In some ways, the story of the COX-2 drugs, a class that includes another troubled Pfizer medication, Bextra, is part of an age-old search for safer pain treatments. And some doctors say that they have helped. But it is also perhaps the clearest instance yet of how the confluence of medicine and marketing can turn hope into hype – and how difficult it is for the Food and Drug Administration to monitor the safety of drugs after they have been approved for the market. Celebrex and Vioxx, after fast-track approval from the F.D.A., hit the nation’s pharmacies as revolutionary drugs that could not only treat arthritis patients’ pain, but potentially save their lives.

But having spent hundreds of millions of dollars to develop their drugs, the makers of Celebrex and Vioxx, cheered on by Wall Street, had every motivation to expand their markets beyond the older people most at risk of ulcers to encourage the drugs’ use by millions more people of all ages. That was so even as, at least in the case of Vioxx, there was evidence as early as 2000 that a COX-2 drug could cause heart problems.

“You have to realize that these medications, they are not candies, they are not placebos,” said Dr. Gurkirpal Singh, a Stanford professor who has worked on the arthritis database project. A big problem with the COX-2 drugs, he said, has been the tendency of doctors to use them indiscriminately. “Like all medications, you have to identify which people will benefit the most, and which won’t.”

Since the drugs’ release, the companies have spent hundreds of millions of dollars on television, newspaper and magazine advertising for them and, by some estimates, at least as much on marketing and promoting the drugs to doctors.
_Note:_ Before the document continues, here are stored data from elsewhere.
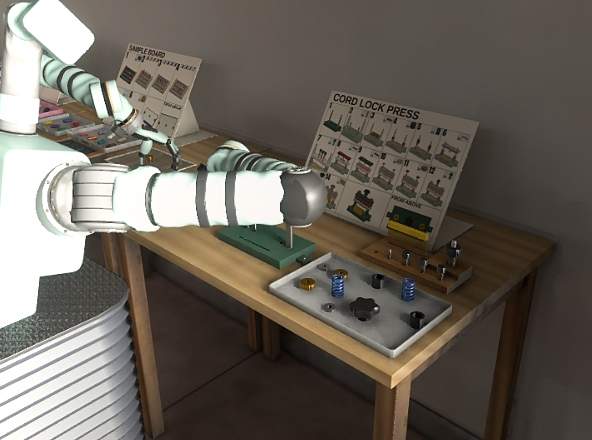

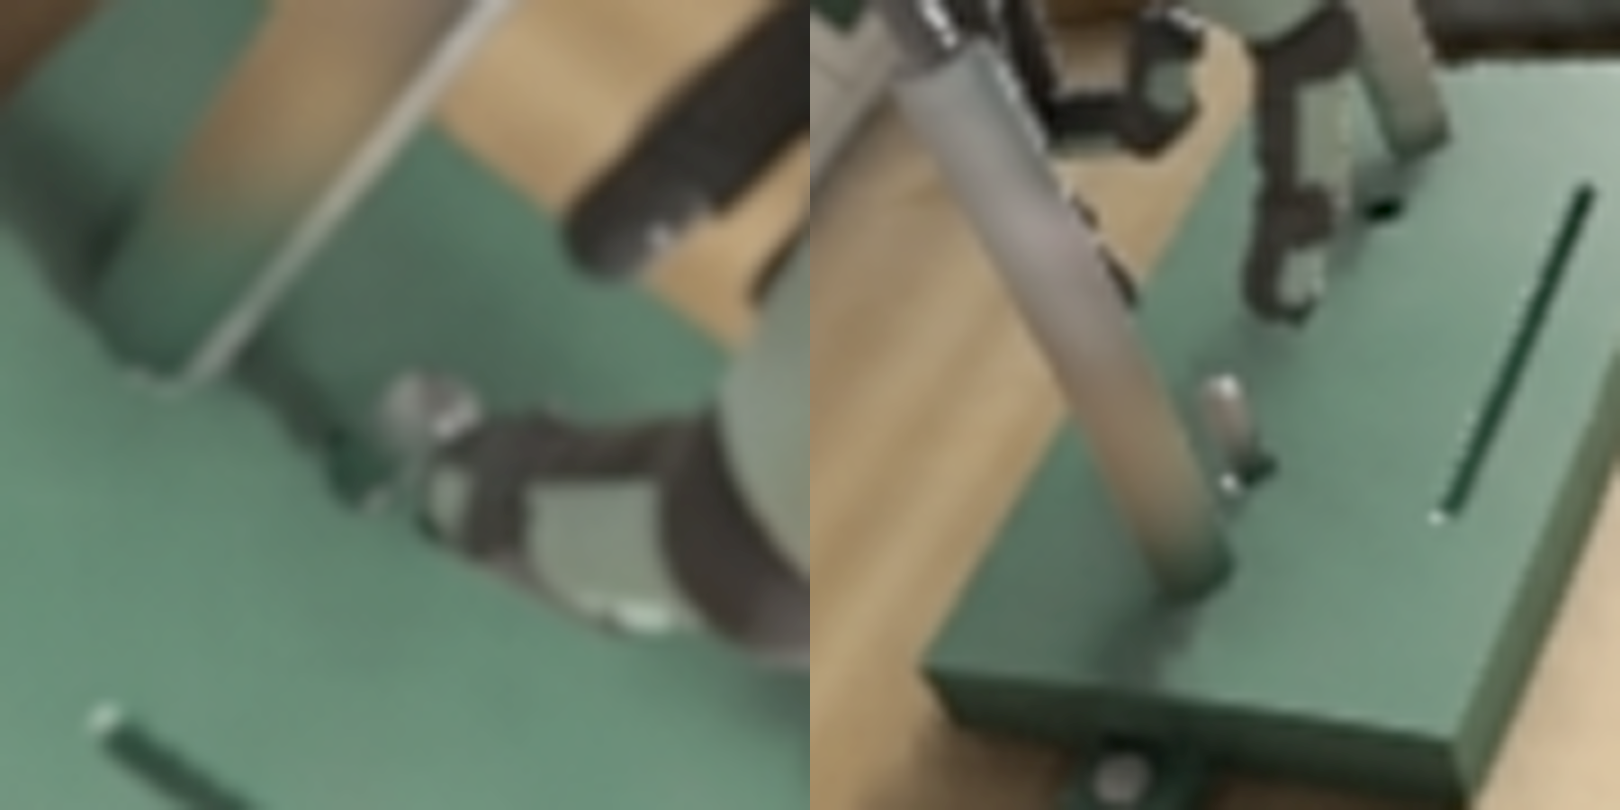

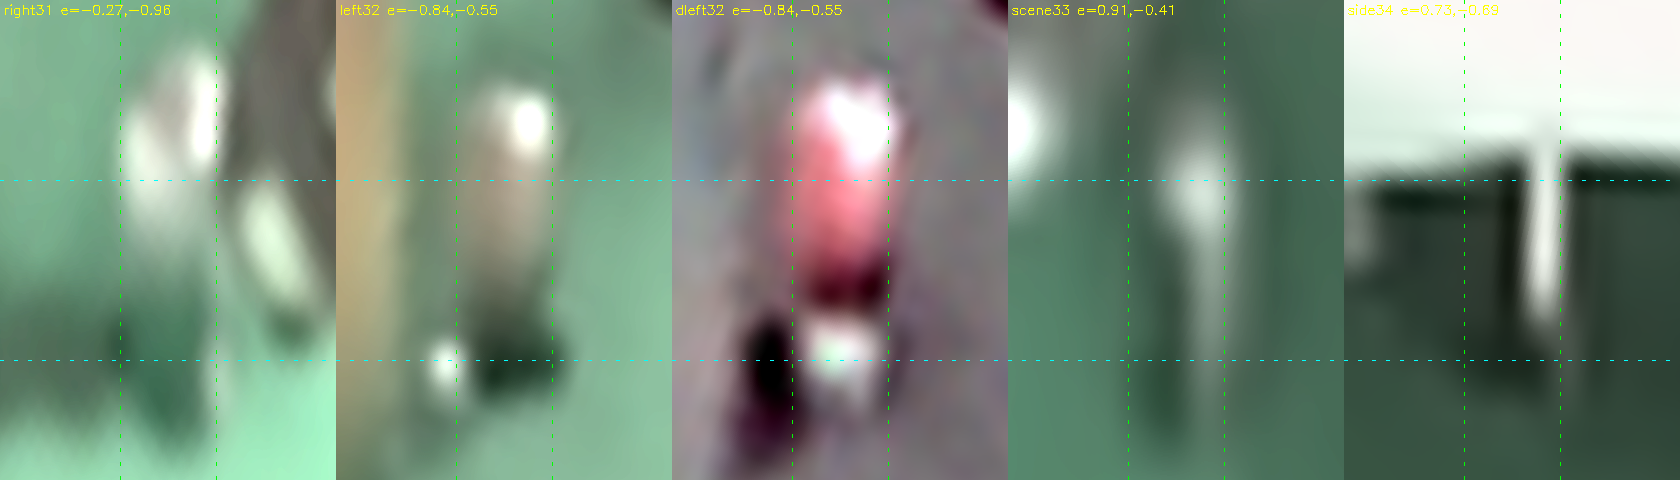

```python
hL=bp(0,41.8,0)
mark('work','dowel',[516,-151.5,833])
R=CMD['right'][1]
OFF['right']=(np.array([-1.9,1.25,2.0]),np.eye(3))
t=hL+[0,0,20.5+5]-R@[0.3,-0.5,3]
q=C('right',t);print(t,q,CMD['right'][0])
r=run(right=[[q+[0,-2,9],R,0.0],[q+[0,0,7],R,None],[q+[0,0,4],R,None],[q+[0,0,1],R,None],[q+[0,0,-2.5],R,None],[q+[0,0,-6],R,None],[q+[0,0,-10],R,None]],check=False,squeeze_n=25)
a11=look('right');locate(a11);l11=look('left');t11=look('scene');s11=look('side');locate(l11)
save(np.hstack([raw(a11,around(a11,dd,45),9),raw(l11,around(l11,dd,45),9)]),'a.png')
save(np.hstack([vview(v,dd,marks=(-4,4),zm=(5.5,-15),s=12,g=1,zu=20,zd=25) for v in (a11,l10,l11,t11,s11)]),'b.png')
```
As a result, many medical experts now say that Celebrex and Vioxx, selling for $2 or $3 a pill, have been too widely prescribed to patients who could safely obtain the same pain benefits from over-the-counter drugs costing pennies apiece.
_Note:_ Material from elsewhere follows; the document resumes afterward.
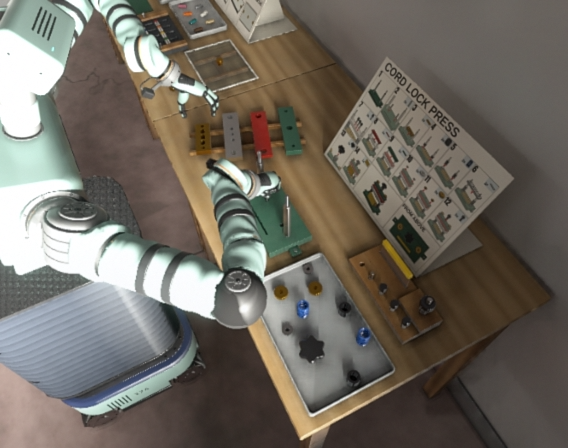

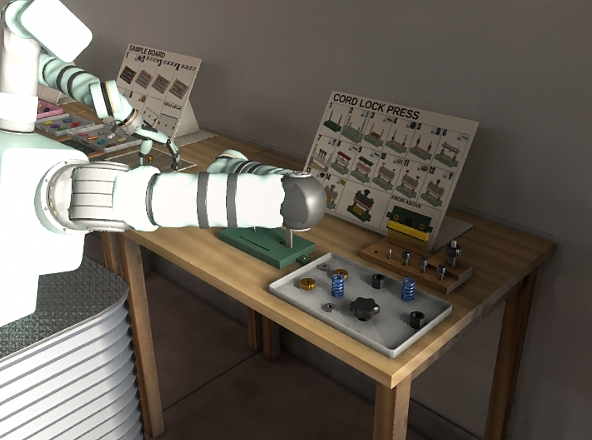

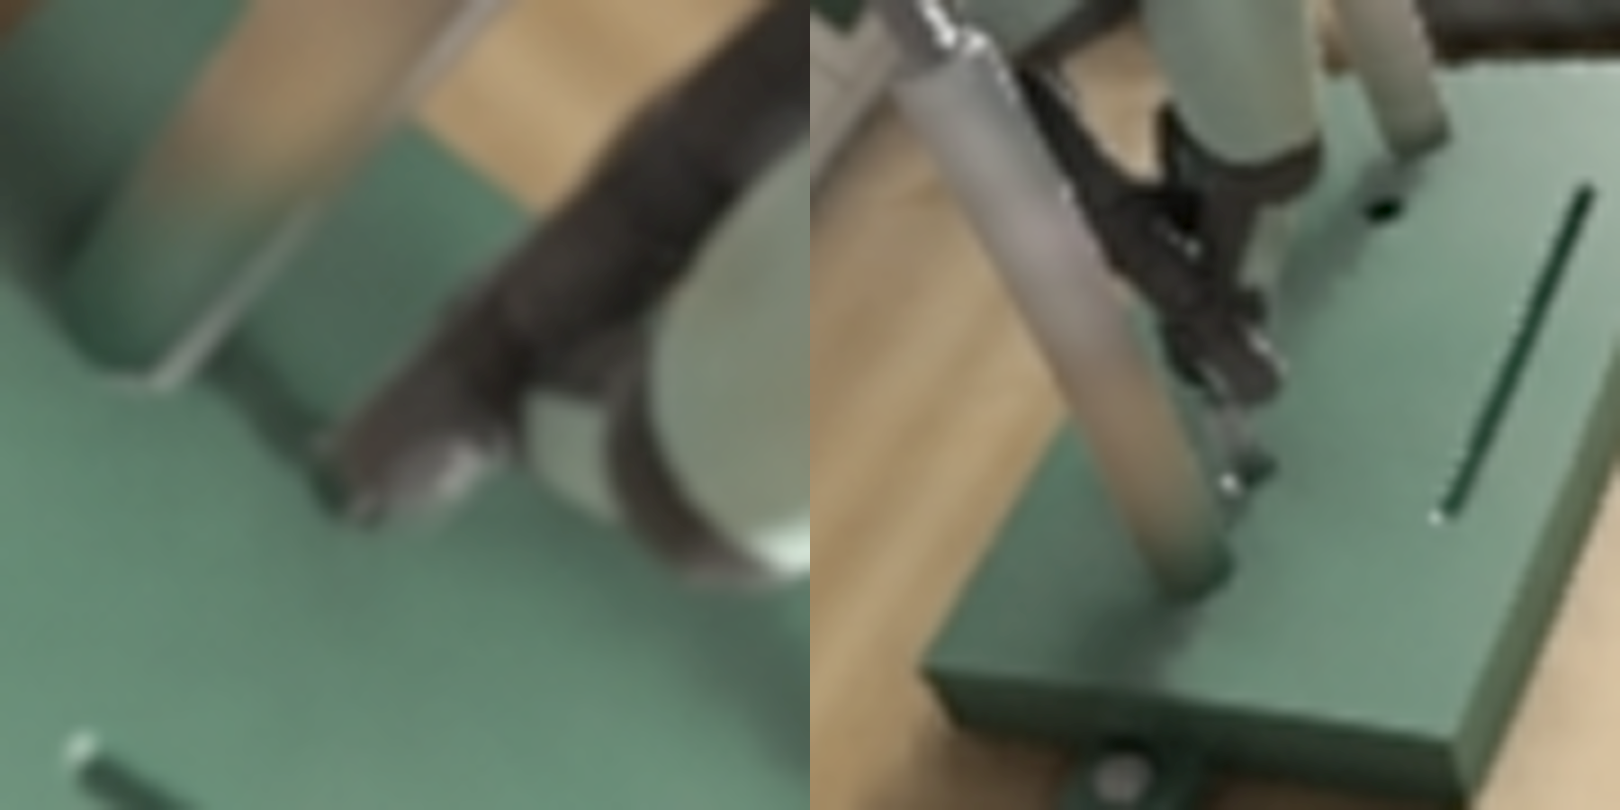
Potentially wasted money, though, is not the main point about the sales push, now that there is clinical evidence that all the COX-2 drugs on the market can, in some circumstances, increase a user’s likelihood of strokes or heart attacks.

On Friday, Pfizer characterized the cancer trial findings as an anomaly requiring further study and said it was not ready to withdraw the drug. But the news of the trial results was enough to send drug stocks plummeting and to cast grave doubts on the future of the entire COX-2 drug category. Only a few weeks ago, the F.D.A. ordered Pfizer to put a label warning on Bextra, noting that it could pose cardiac risks to patients recovering from heart surgery.
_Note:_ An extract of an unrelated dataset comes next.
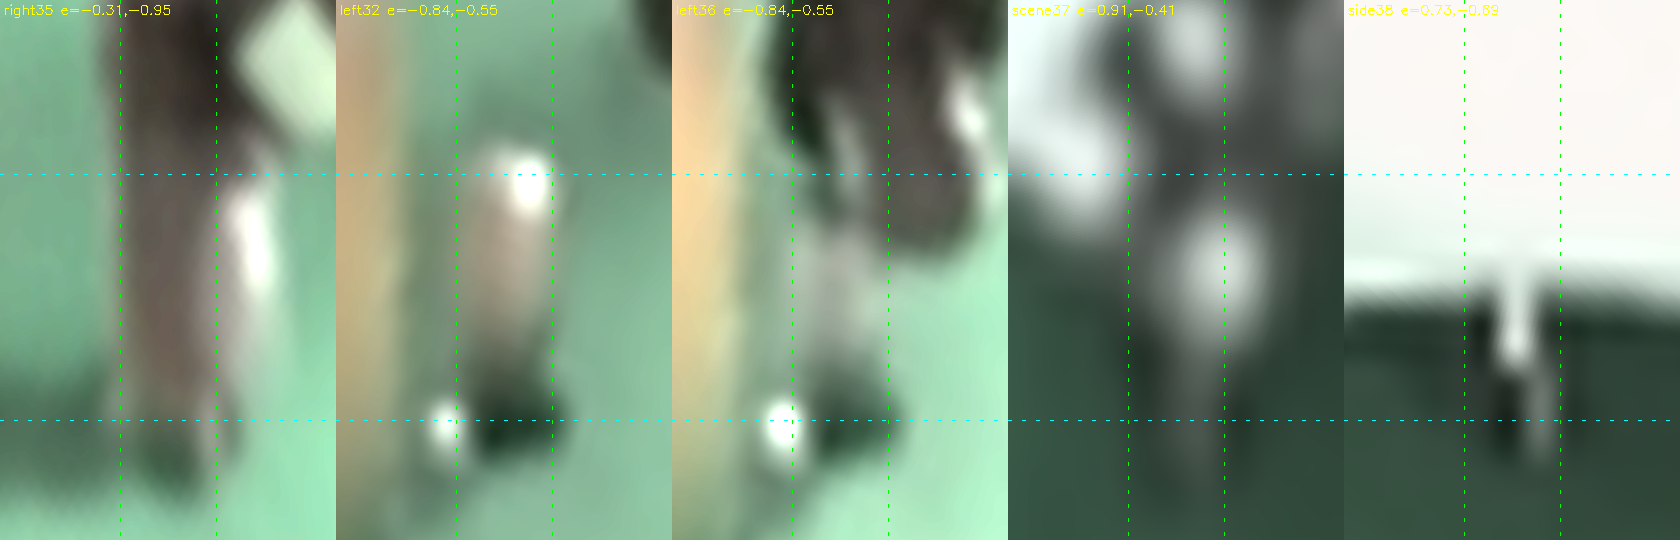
Pfizer and Merck have repeatedly said that their marketing has been accurate and responsible. “We market all of our medicines consistent with regulation,” said a spokeswoman for Pfizer. “Doctors and patients are in the best position to say which drugs are most appropriate for them.”

But the rapid rise and now shaky future of this class of drugs, some researchers say, is emblematic of the way drug companies’ efforts to spur the use of costly new medicines can distort the medical realities of safety and effectiveness.